2 Авторы как личности
Моя профессия вынуждает меня к постоянному общению с людьми, обладающими литературными навыками и стремлениями, хорошими и плохими, мужчинами и женщинами, иностранцами и соотечественниками. Я могу лишь сообщить, после четверти века общения с ними, что нахожу их, за несколькими блестящими исключениями, очень скучными и что я гораздо больше предпочитаю общество баббитов. Это ересь? Если так, я могу лишь принести свои искренние сожаления. Эти слова вырваны у меня не желанием быть неприятным, а просто пожизненной и неизлечимой привязанностью к тому, что за неимением лучшего названия называется истиной. Девять десятых литературных джентльменов, которых я знаю, на самом деле более жадны до доллара, чем любой баббит, о котором когда-либо слышали. Их разговоры не о том, что они пишут, а о том, что они за это получают. Нередко они получают очень много. Я знаю немало тех, кто зарабатывает ежегодно больше, чем честные президенты банков, даже чем христианские президенты банков. Некоторые, вероятно, превосходят доходы агентов по закупкам железных дорог и специалистов по уху, горлу и носу и приближаются к доходам риелторов, юристов и бутлегеров. Они практикуют весьма прибыльное ремесло.

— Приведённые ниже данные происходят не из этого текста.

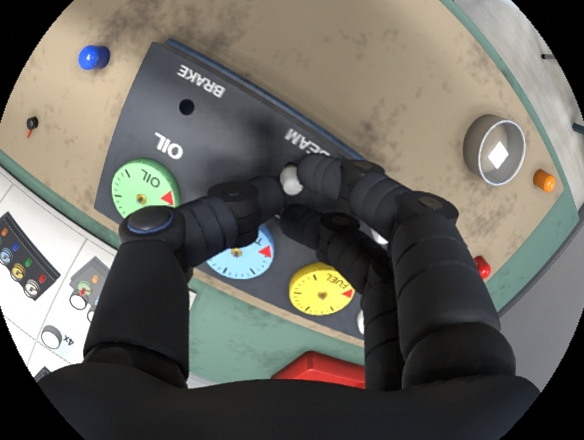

И неудивительно, ибо они занимаются им в самой прилежно читающей стране в христианском мире. Наши люди, возможно, редко читают что-то хорошее, но они, по крайней мере, читают — днем и ночью, в будни и воскресенья. У нас так много журналов с тиражом более 500 000 экземпляров, что список их занял бы всю страницу. У нас есть по крайней мере дюжина с тиражом более 1 000 000. Эти журналы имеют огромные доходы от рекламы и поэтому очень процветают. Следовательно, они могут платить высокие цены за рукописи. Бизнес по поставке таких рукописей сделал целую ораву авторов богатыми. Я не возражаю против их богатства; я просто сообщаю о его прискорбных последствиях для них самих и для тех претендентов, которые стремятся им подражать. Ибо эти последствия доходят до самых низких уровней. Неофит, как я уже сказал, редко проявляет какое-либо стремление извергнуть идеи, выразить себя, взяться за трудное дело и овладеть им; он проявляет лишь желание получить деньги тем, что кажется ему легким путем. Короткие пути, быстрые продажи, легкая прибыль — все это очень по-американски. Мы болтаем об эффективности? Тогда объяснение следует искать в отголосках фрейдизма. Нигде больше на земле подлинная компетентность не является столь редкой. Среднестатистический американский водопроводчик не умеет чинить водопровод; среднестатистический американский повар не умеет готовить; среднестатистическому американскому литературному джентльмену нечего сказать, и он говорит это с помощью резиновых штампов.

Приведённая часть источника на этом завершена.